A well-known thought experiment from the field of ethics suggests choosing which way to direct a heavy trolley - in the direction where it will inevitably kill one person, or in another, where another will be the victim. Different versions of Trolley Problems deal with different combinations of potential victims: a group of criminals or one innocent person, a healthy person or a group of hopelessly ill patients, a great surgeon or a child, and the like. Professor Rick van Baaren at the University of Nijmegen in the Netherlands and his team presented volunteers with a similar dilemma for robots.

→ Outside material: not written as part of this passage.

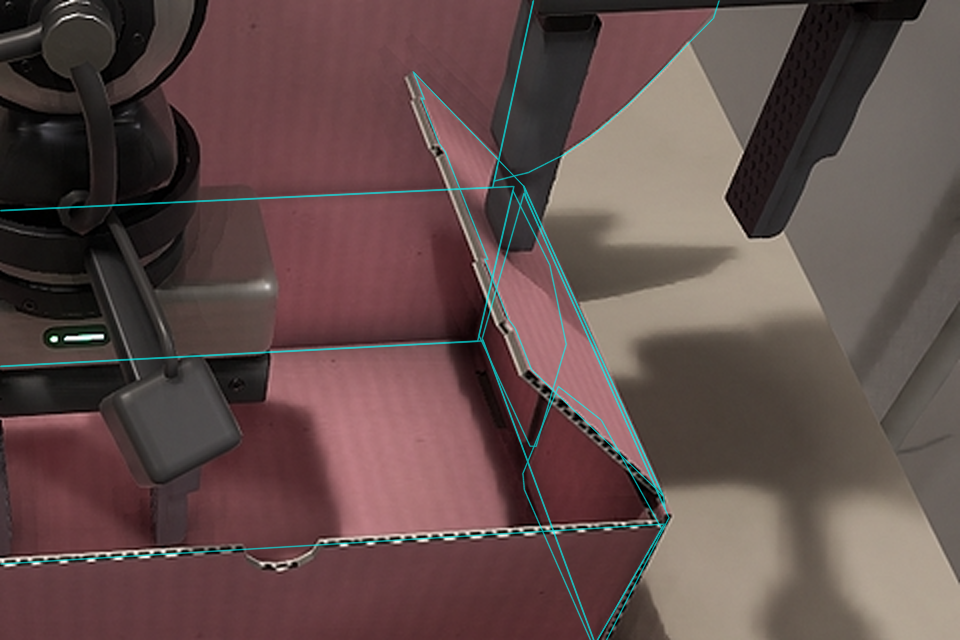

Indeed, robots are increasingly integrated into our lives, and many of them are becoming increasingly anthropomorphic. It is important for psychologists, sociologists and many others to understand how our attitude towards them is formed and what it depends on. European scientists talk about this in an article published in the journal Social Cognition. In the first experiment, the participants solved the Trolley Problem with reference to humans and robots, anthropomorphic and not. During the second stage, psychologists examined what factors influence the anthropomorphic perception of the robot.

“The more 'human' the robot is perceived to be - or, more precisely, the more emotionality is attributed to the machine, the less often our subjects agreed to sacrifice it,” says one of the authors of the work, Markus Paulus. Perhaps these are quite expected results, but scientists make rather bold conclusions, pointing out the need for reasonable restrictions when creating anthropomorphic machines. “Attempts to 'humanize' robots shouldn't go too far,” says Marcus Paulus. "Otherwise, they will create a conflict with their original goal of helping people."